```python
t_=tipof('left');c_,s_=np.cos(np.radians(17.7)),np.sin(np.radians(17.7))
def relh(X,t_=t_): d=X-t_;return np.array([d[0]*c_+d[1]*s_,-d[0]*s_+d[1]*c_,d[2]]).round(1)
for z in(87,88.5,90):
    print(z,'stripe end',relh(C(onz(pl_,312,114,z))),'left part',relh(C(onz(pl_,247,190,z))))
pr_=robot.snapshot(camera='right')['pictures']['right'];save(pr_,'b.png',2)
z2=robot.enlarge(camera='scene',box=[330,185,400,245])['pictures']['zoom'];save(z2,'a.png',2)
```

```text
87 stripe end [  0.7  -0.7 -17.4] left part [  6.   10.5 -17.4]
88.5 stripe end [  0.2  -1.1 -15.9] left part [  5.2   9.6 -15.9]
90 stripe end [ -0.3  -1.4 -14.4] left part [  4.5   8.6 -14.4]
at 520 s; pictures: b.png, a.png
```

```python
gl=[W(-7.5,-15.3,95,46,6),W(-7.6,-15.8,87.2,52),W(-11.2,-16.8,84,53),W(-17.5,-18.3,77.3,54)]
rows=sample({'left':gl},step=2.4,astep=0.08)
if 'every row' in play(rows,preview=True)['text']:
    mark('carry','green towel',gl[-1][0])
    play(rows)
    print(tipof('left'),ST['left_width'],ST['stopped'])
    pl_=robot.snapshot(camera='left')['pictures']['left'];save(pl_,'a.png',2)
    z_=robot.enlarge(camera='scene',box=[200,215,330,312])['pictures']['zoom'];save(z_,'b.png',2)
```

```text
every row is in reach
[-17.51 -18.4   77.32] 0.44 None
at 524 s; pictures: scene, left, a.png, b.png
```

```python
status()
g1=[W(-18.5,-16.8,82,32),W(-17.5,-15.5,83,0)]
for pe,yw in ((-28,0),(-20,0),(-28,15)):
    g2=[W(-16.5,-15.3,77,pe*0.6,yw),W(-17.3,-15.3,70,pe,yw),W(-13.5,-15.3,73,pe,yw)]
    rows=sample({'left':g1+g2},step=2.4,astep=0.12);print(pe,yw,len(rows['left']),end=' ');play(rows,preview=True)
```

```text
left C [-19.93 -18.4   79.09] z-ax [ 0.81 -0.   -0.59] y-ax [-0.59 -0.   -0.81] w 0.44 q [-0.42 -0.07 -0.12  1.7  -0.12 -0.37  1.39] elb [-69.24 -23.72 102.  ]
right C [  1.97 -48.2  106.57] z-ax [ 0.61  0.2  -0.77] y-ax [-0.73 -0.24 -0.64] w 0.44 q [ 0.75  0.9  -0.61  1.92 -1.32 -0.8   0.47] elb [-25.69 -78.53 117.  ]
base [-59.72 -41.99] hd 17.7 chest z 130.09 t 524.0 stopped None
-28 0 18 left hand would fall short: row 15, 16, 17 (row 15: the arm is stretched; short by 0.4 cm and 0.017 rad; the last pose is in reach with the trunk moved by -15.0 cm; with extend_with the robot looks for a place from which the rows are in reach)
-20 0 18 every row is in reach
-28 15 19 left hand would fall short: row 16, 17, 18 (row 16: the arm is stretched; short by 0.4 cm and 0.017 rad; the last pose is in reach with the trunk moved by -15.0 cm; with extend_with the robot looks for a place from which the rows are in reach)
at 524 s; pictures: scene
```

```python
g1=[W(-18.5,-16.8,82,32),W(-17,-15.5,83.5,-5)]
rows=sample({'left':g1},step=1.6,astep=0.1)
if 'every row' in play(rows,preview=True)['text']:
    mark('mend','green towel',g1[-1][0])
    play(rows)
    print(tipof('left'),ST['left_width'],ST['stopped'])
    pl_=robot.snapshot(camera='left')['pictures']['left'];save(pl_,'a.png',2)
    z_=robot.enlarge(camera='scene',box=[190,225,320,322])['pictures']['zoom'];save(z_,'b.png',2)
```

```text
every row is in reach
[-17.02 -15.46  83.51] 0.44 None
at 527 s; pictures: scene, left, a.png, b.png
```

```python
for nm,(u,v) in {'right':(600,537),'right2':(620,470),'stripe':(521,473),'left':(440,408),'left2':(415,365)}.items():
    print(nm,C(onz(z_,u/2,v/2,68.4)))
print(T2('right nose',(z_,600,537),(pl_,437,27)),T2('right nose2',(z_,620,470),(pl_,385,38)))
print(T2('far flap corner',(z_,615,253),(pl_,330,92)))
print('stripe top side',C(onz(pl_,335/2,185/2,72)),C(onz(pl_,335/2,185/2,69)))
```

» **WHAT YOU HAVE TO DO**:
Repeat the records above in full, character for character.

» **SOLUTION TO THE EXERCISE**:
```python
t_=tipof('left');c_,s_=np.cos(np.radians(17.7)),np.sin(np.radians(17.7))
def relh(X,t_=t_): d=X-t_;return np.array([d[0]*c_+d[1]*s_,-d[0]*s_+d[1]*c_,d[2]]).round(1)
for z in(87,88.5,90):
    print(z,'stripe end',relh(C(onz(pl_,312,114,z))),'left part',relh(C(onz(pl_,247,190,z))))
pr_=robot.snapshot(camera='right')['pictures']['right'];save(pr_,'b.png',2)
z2=robot.enlarge(camera='scene',box=[330,185,400,245])['pictures']['zoom'];save(z2,'a.png',2)
```

```text
87 stripe end [  0.7  -0.7 -17.4] left part [  6.   10.5 -17.4]
88.5 stripe end [  0.2  -1.1 -15.9] left part [  5.2   9.6 -15.9]
90 stripe end [ -0.3  -1.4 -14.4] left part [  4.5   8.6 -14.4]
at 520 s; pictures: b.png, a.png
```

```python
gl=[W(-7.5,-15.3,95,46,6),W(-7.6,-15.8,87.2,52),W(-11.2,-16.8,84,53),W(-17.5,-18.3,77.3,54)]
rows=sample({'left':gl},step=2.4,astep=0.08)
if 'every row' in play(rows,preview=True)['text']:
    mark('carry','green towel',gl[-1][0])
    play(rows)
    print(tipof('left'),ST['left_width'],ST['stopped'])
    pl_=robot.snapshot(camera='left')['pictures']['left'];save(pl_,'a.png',2)
    z_=robot.enlarge(camera='scene',box=[200,215,330,312])['pictures']['zoom'];save(z_,'b.png',2)
```

```text
every row is in reach
[-17.51 -18.4   77.32] 0.44 None
at 524 s; pictures: scene, left, a.png, b.png
```

```python
status()
g1=[W(-18.5,-16.8,82,32),W(-17.5,-15.5,83,0)]
for pe,yw in ((-28,0),(-20,0),(-28,15)):
    g2=[W(-16.5,-15.3,77,pe*0.6,yw),W(-17.3,-15.3,70,pe,yw),W(-13.5,-15.3,73,pe,yw)]
    rows=sample({'left':g1+g2},step=2.4,astep=0.12);print(pe,yw,len(rows['left']),end=' ');play(rows,preview=True)
```

```text
left C [-19.93 -18.4   79.09] z-ax [ 0.81 -0.   -0.59] y-ax [-0.59 -0.   -0.81] w 0.44 q [-0.42 -0.07 -0.12  1.7  -0.12 -0.37  1.39] elb [-69.24 -23.72 102.  ]
right C [  1.97 -48.2  106.57] z-ax [ 0.61  0.2  -0.77] y-ax [-0.73 -0.24 -0.64] w 0.44 q [ 0.75  0.9  -0.61  1.92 -1.32 -0.8   0.47] elb [-25.69 -78.53 117.  ]
base [-59.72 -41.99] hd 17.7 chest z 130.09 t 524.0 stopped None
-28 0 18 left hand would fall short: row 15, 16, 17 (row 15: the arm is stretched; short by 0.4 cm and 0.017 rad; the last pose is in reach with the trunk moved by -15.0 cm; with extend_with the robot looks for a place from which the rows are in reach)
-20 0 18 every row is in reach
-28 15 19 left hand would fall short: row 16, 17, 18 (row 16: the arm is stretched; short by 0.4 cm and 0.017 rad; the last pose is in reach with the trunk moved by -15.0 cm; with extend_with the robot looks for a place from which the rows are in reach)
at 524 s; pictures: scene
```

```python
g1=[W(-18.5,-16.8,82,32),W(-17,-15.5,83.5,-5)]
rows=sample({'left':g1},step=1.6,astep=0.1)
if 'every row' in play(rows,preview=True)['text']:
    mark('mend','green towel',g1[-1][0])
    play(rows)
    print(tipof('left'),ST['left_width'],ST['stopped'])
    pl_=robot.snapshot(camera='left')['pictures']['left'];save(pl_,'a.png',2)
    z_=robot.enlarge(camera='scene',box=[190,225,320,322])['pictures']['zoom'];save(z_,'b.png',2)
```

```text
every row is in reach
[-17.02 -15.46  83.51] 0.44 None
at 527 s; pictures: scene, left, a.png, b.png
```

```python
for nm,(u,v) in {'right':(600,537),'right2':(620,470),'stripe':(521,473),'left':(440,408),'left2':(415,365)}.items():
    print(nm,C(onz(z_,u/2,v/2,68.4)))
print(T2('right nose',(z_,600,537),(pl_,437,27)),T2('right nose2',(z_,620,470),(pl_,385,38)))
print(T2('far flap corner',(z_,615,253),(pl_,330,92)))
print('stripe top side',C(onz(pl_,335/2,185/2,72)),C(onz(pl_,335/2,185/2,69)))
```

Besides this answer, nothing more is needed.